Cost-Sensitive Learning for Anomaly Detection in Imbalanced ECG Data Using Convolutional Neural Networks.

Muhammad Zubair1, Changwoo Yoon1

  • 1Electronics and Telecommunication Research Institute, Daejeon 34129, Korea.

Sensors (Basel, Switzerland)
|June 10, 2022
PubMed
Summary
This summary is machine-generated.

This study introduces a novel deep learning approach for arrhythmia detection using electrocardiograms (ECGs).

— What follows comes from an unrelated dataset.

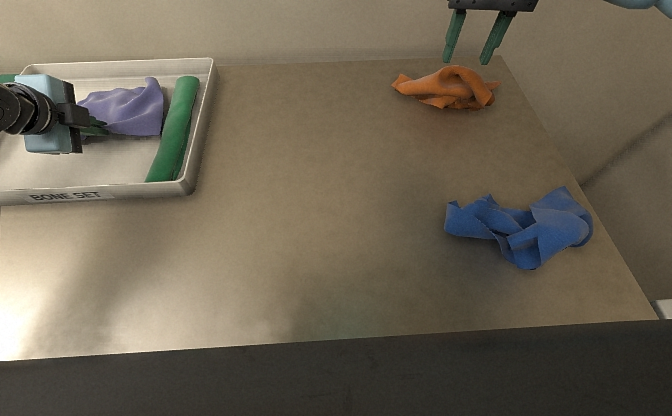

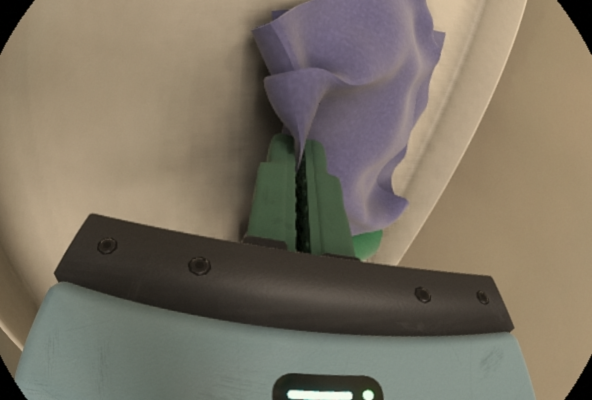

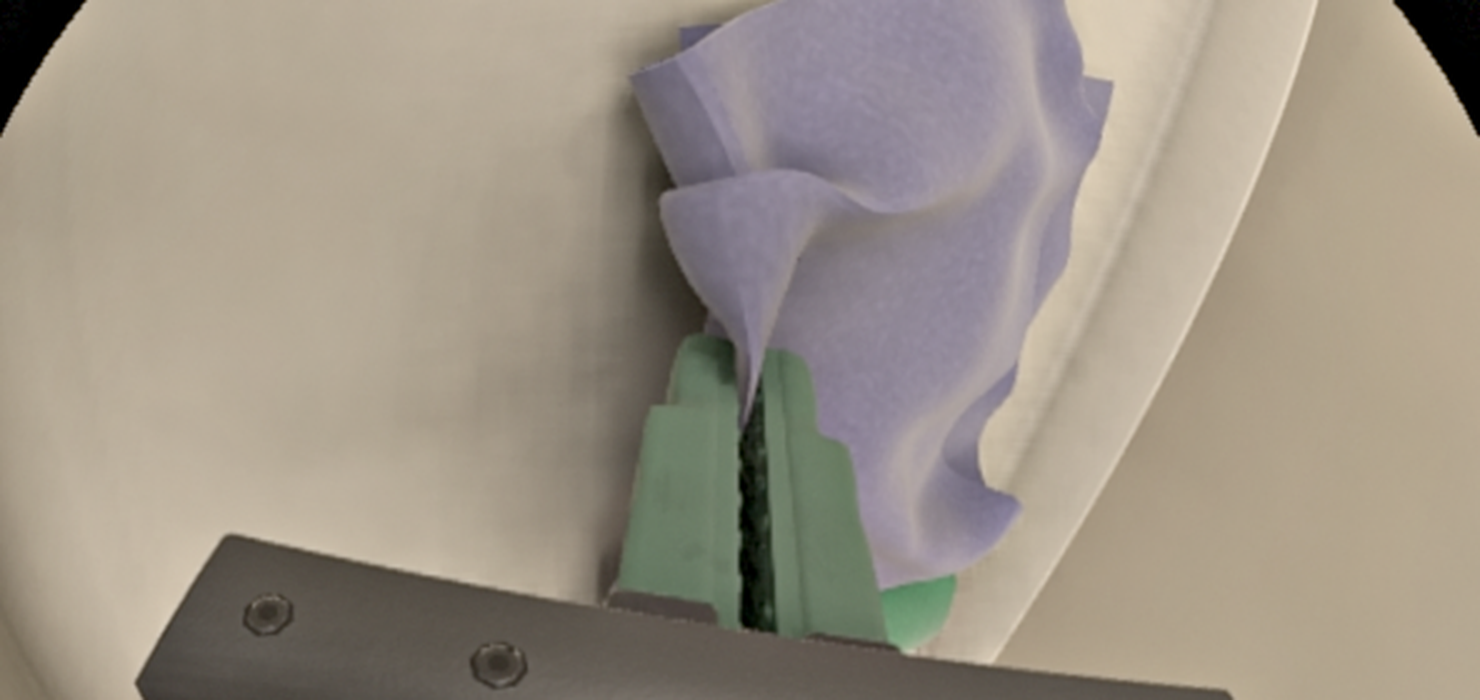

The method effectively balances deep feature representation and addresses imbalanced data, significantly improving cardiac abnormality diagnosis.

Keywords:
ECG classificationarrhythmia detectionconvolutional neural networkscost-sensitive learningimbalanced data

Related Experiment Videos

Area of Science:

  • Cardiology
  • Artificial Intelligence
  • Biomedical Engineering

Background:

  • Deep learning for arrhythmia detection is crucial for diagnosing cardiac abnormalities.
  • Extracting deep features from electrocardiograms (ECGs) is challenging due to inter-patient variability in morphology.
  • Imbalanced datasets in ECG analysis lead to overfitting on minority classes, hindering model generalization.

Purpose of the Study:

  • To develop a balanced deep feature representation for ECG beats, capturing both short-term and long-term morphological characteristics.
  • To address the challenge of imbalanced data in ECG arrhythmia detection.
  • To improve the accuracy and generalization of deep learning models for cardiac abnormality diagnosis.

Main Methods:

  • Designed a temporal transition module with convolutional layers of varying kernel sizes for efficient ECG feature extraction.
  • Proposed a novel, cost-sensitive loss function to mitigate imbalanced data issues by dynamically assigning weights to classes.
  • The loss function ensures balanced deep representation by adjusting class weights based on batch distribution and model performance.

Main Results:

  • Achieved high classification accuracy: 99.81% for intra-patient and 96.36% for inter-patient heartbeat classification.
  • Demonstrated effective mitigation of imbalanced data issues through the proposed cost-sensitive loss function.
  • The approach learned a balanced ECG beat representation, outperforming existing studies.

Conclusions:

  • The proposed deep learning method effectively learns balanced ECG beat representations by addressing data imbalance.
  • The cost-sensitive loss function is key to improving classification performance in arrhythmia detection.
  • This approach offers a promising advancement for accurate and generalized cardiac abnormality diagnosis using ECGs.